8. History’s Most Extreme Female Pirate
Zheng Yi Sao, also known as Ching Shih or Madame Chin (1775 – 1844), was a Chinese Qing Dynasty pirate who terrorized South China in the early nineteenth century. She commanded tens of thousands of outlaws, and was arguably history’s most successful pirate. She challenged the British Empire, the Portuguese Empire, as well as the Chinese Qing Dynasty, and still survived to retire from piracy and into a peaceful life. A former prostitute who married a powerful pirate named Cheng, she participated fully in his piratical activities. Upon his death, she inherited his outlaw realm, and became known as Ching Shih, Chinese for “Cheng’s Widow”.

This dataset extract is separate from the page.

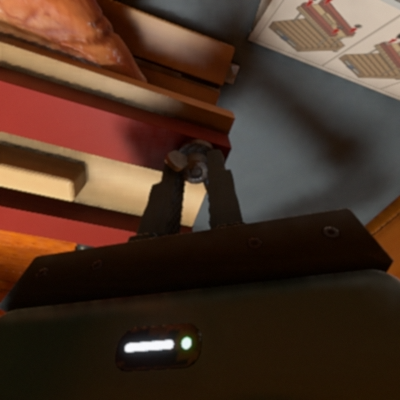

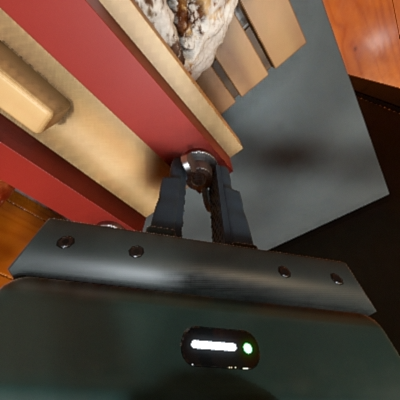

She was not just a widow who lucked into a huge inheritance: her own legacy as an infamous pirate far exceeded that of her departed husband. Her success owed much to her talent for choosing capable subordinates. The most formidable of them was Cheung Po Tsai (1783 – 1822), whose name translates as “Cheung Po, the Kid”. He was a poor fisherman’s son who was kidnapped at age fifteen by Madame Ching and her husband, and pressed into their crews. The teenager exhibited a precocious talent for the new career suddenly thrust upon him, and rose swiftly through the ranks.